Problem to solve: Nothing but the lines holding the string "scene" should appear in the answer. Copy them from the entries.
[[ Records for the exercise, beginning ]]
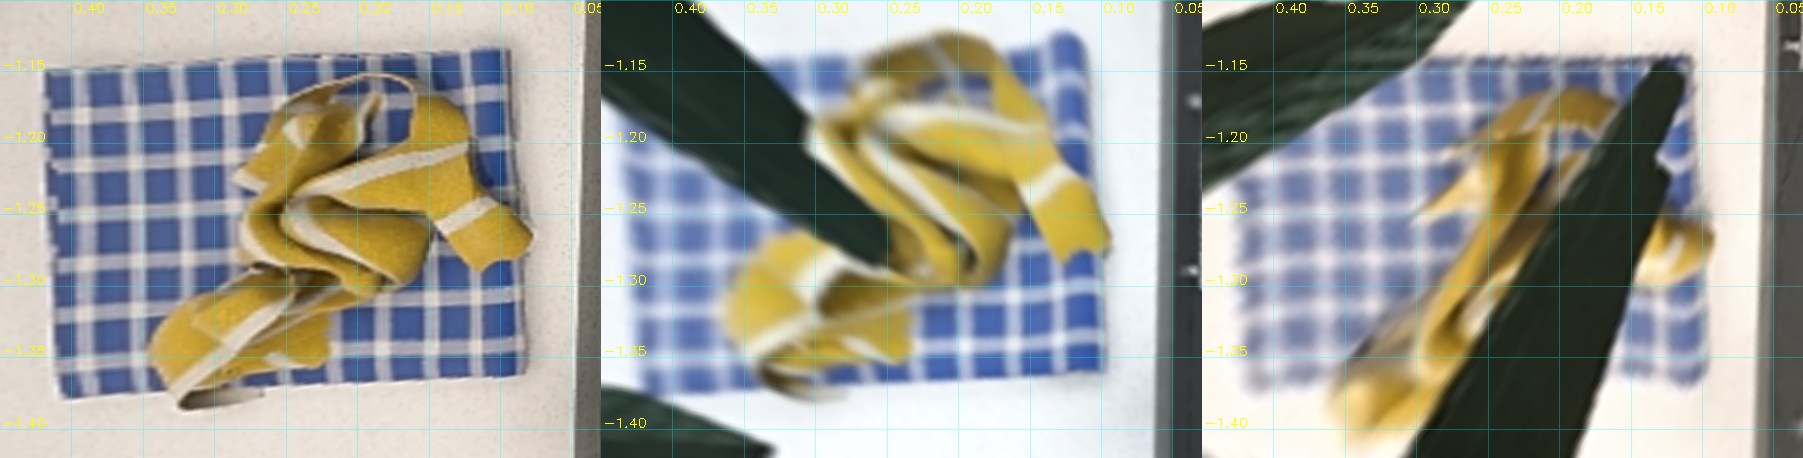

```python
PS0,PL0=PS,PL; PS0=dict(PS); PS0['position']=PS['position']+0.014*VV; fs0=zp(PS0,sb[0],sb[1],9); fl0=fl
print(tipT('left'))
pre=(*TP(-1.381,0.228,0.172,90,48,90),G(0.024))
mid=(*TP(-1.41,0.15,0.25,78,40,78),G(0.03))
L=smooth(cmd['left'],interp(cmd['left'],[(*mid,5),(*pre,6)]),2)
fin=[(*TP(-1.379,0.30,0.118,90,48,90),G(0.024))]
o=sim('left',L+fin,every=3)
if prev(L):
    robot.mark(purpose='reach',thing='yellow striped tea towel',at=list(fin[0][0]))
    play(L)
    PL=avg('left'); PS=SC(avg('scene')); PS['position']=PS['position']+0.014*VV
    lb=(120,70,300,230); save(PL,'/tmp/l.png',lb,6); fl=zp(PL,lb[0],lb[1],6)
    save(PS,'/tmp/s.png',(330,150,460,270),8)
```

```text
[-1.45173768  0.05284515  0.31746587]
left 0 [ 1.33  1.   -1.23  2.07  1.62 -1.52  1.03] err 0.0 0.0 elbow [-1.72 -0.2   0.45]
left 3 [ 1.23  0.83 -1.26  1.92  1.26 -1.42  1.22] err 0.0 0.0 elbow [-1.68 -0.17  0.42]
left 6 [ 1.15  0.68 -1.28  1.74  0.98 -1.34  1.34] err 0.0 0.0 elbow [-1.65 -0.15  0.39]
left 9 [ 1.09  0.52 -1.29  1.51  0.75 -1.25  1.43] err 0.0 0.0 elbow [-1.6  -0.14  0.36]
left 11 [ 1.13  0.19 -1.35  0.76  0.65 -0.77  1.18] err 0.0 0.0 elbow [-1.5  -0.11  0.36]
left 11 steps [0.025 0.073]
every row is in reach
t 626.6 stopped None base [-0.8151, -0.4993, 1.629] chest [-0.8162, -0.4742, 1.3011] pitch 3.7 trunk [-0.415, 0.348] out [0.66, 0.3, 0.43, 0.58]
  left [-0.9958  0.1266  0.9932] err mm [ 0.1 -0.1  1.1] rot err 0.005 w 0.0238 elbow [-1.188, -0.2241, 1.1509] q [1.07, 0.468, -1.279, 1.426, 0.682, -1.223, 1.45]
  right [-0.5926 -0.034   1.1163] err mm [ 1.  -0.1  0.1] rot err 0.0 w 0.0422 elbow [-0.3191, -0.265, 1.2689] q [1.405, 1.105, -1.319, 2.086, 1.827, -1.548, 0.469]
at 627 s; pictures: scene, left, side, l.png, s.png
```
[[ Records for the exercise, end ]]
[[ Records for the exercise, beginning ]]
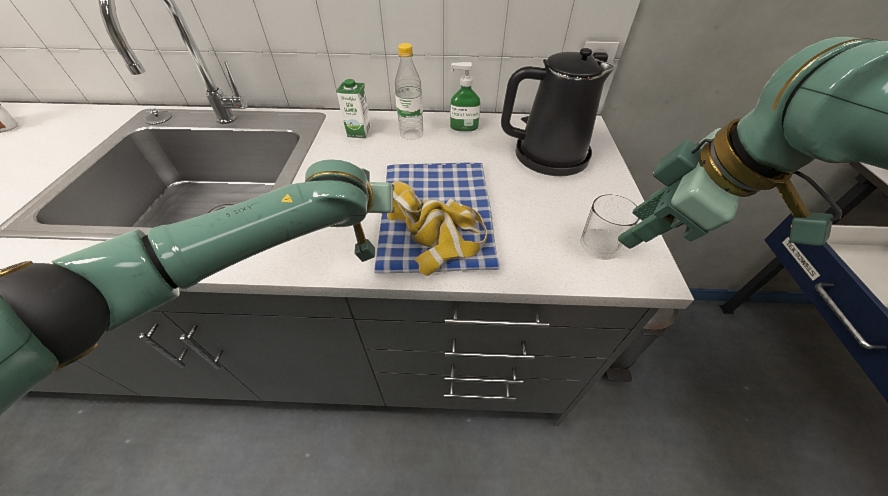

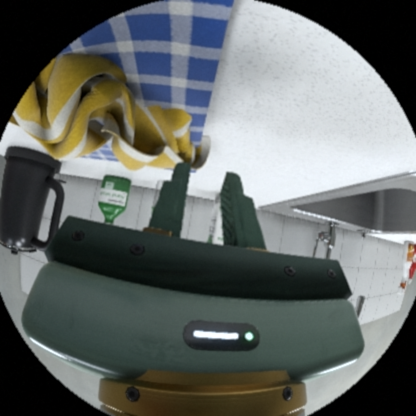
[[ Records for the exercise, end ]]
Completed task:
    PL=avg('left'); PS=SC(avg('scene')); PS['position']=PS['position']+0.014*VV
at 627 s; pictures: scene, left, side, l.png, s.png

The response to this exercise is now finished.